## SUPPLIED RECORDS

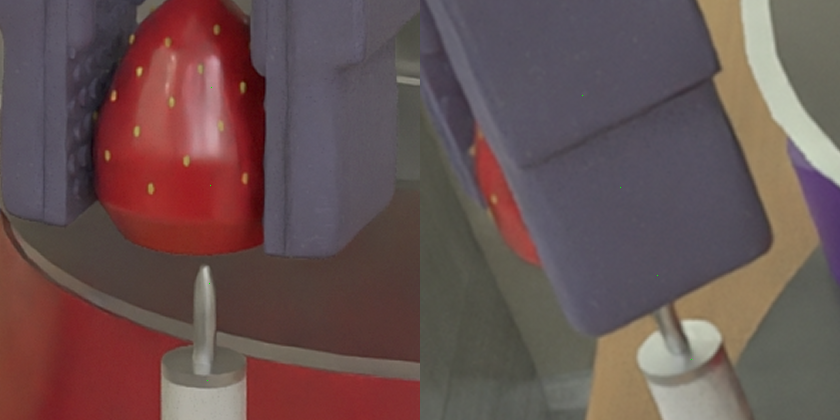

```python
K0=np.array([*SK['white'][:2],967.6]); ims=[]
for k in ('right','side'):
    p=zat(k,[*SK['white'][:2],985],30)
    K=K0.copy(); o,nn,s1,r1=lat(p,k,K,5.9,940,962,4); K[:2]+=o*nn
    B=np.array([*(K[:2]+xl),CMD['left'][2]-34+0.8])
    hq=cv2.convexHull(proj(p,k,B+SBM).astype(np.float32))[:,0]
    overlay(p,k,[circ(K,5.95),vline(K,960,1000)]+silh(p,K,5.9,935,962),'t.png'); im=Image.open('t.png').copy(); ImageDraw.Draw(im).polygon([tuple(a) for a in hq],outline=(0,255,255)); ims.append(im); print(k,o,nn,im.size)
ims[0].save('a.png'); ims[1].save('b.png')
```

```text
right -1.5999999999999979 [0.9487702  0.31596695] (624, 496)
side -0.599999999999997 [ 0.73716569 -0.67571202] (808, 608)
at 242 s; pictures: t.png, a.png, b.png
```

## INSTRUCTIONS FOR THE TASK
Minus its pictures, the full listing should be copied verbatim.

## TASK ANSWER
```python
K0=np.array([*SK['white'][:2],967.6]); ims=[]
for k in ('right','side'):
    p=zat(k,[*SK['white'][:2],985],30)
    K=K0.copy(); o,nn,s1,r1=lat(p,k,K,5.9,940,962,4); K[:2]+=o*nn
    B=np.array([*(K[:2]+xl),CMD['left'][2]-34+0.8])
    hq=cv2.convexHull(proj(p,k,B+SBM).astype(np.float32))[:,0]
    overlay(p,k,[circ(K,5.95),vline(K,960,1000)]+silh(p,K,5.9,935,962),'t.png'); im=Image.open('t.png').copy(); ImageDraw.Draw(im).polygon([tuple(a) for a in hq],outline=(0,255,255)); ims.append(im); print(k,o,nn,im.size)
ims[0].save('a.png'); ims[1].save('b.png')
```

```text
right -1.5999999999999979 [0.9487702  0.31596695] (624, 496)
side -0.599999999999997 [ 0.73716569 -0.67571202] (808, 608)
at 242 s; pictures: t.png, a.png, b.png
```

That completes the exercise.